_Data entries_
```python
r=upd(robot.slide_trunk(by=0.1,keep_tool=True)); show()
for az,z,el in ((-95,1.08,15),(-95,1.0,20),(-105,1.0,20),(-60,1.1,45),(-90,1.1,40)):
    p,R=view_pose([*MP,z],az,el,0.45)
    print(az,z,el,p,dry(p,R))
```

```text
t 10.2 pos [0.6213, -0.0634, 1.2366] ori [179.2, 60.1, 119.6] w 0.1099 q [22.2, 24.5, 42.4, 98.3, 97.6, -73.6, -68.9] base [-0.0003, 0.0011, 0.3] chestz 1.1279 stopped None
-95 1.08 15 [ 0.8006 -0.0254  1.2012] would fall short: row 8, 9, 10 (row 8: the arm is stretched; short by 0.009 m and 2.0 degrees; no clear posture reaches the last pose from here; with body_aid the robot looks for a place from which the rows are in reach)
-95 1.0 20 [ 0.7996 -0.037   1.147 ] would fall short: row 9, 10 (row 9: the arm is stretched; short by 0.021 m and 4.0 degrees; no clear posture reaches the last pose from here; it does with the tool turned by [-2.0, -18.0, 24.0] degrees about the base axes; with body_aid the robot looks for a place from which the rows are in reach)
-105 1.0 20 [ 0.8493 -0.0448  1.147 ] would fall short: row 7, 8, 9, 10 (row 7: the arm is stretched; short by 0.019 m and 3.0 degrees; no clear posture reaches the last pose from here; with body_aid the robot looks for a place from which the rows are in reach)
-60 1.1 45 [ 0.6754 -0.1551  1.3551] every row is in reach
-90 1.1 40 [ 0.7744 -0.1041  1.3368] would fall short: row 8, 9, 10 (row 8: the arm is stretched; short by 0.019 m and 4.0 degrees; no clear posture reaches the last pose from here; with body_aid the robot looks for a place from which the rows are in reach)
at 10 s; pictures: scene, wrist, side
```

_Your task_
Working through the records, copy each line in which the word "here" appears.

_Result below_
-95 1.08 15 [ 0.8006 -0.0254  1.2012] would fall short: row 8, 9, 10 (row 8: the arm is stretched; short by 0.009 m and 2.0 degrees; no clear posture reaches the last pose from here; with body_aid the robot looks for a place from which the rows are in reach)
-95 1.0 20 [ 0.7996 -0.037   1.147 ] would fall short: row 9, 10 (row 9: the arm is stretched; short by 0.021 m and 4.0 degrees; no clear posture reaches the last pose from here; it does with the tool turned by [-2.0, -18.0, 24.0] degrees about the base axes; with body_aid the robot looks for a place from which the rows are in reach)
-105 1.0 20 [ 0.8493 -0.0448  1.147 ] would fall short: row 7, 8, 9, 10 (row 7: the arm is stretched; short by 0.019 m and 3.0 degrees; no clear posture reaches the last pose from here; with body_aid the robot looks for a place from which the rows are in reach)
-90 1.1 40 [ 0.7744 -0.1041  1.3368] would fall short: row 8, 9, 10 (row 8: the arm is stretched; short by 0.019 m and 4.0 degrees; no clear posture reaches the last pose from here; with body_aid the robot looks for a place from which the rows are in reach)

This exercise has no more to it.